HPMC VS CMC: 7 Differences You Need to Know!

If you don't distinguish HPMC and CMC, there are 7 differences you need to know. HPMC vs CMC: their differences mainly focus on Definition, Solubility, Water Retention, Ph Stability, Enzymatic Resistance, Price and Application.

No.1 HPMC VS CMC: different definition

HPMC is prepared by reacting alkali cellulose with chloromethane and propylene oxide. This process mainly take place on etherification of workshop.  Carboxymethyl cellulose (CMC) is a cellulose derivative formed by the reaction of alkali and chloroacetic acid.

N0.2 different solubility

HPMC dissolves easily in cold water and may be difficult to dissolve in hot water.
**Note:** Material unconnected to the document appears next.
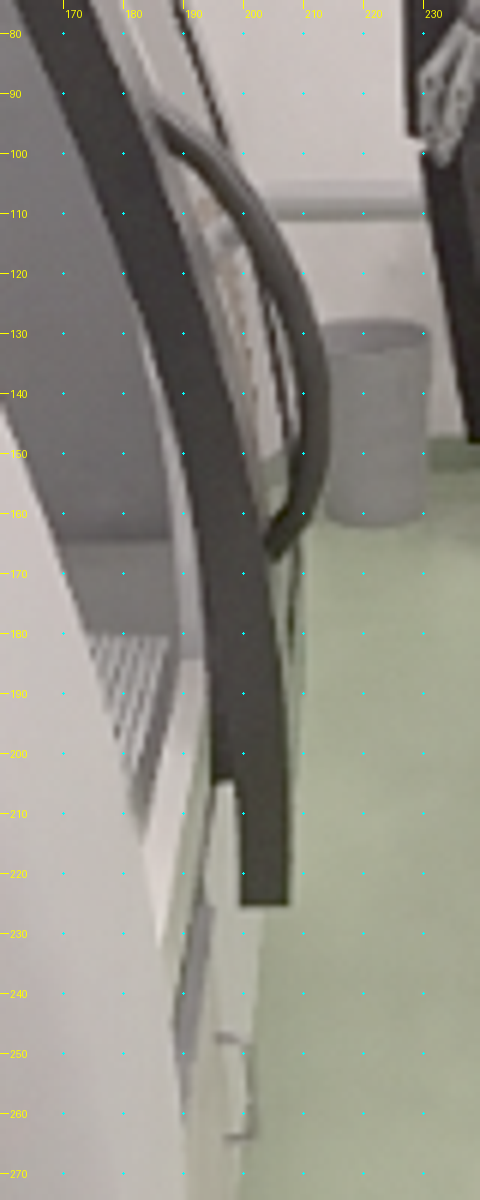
But CMC is easy to dissolve in hot and cold water, and the solubility of HPMC in cold water is higher than CMC.

No.3 different water retention

HPMC has better water retention than CMC. This is their big difference.

No.4 different PH stability

Melacoll™ HPMC remains stable in the range of pH 3~11. However, PH has a great effect on CMC, it is mainly used in gypsum rather than cement.

In a strongly alkaline environment, CMC’s viscosity will be lost. But HPMC will speed up its dissolution rate and increase its viscosity.

1.HPMC aqueous solutions exhibit exceptional stability, unaffected by pH levels, maintaining stability in acidic, neutral, and alkaline environments. Solubility increases as viscosity decreases. The gelation temperature for products of different specifications ranges between 50-90°C. Exceeding the gelation temperature will cause precipitation to form.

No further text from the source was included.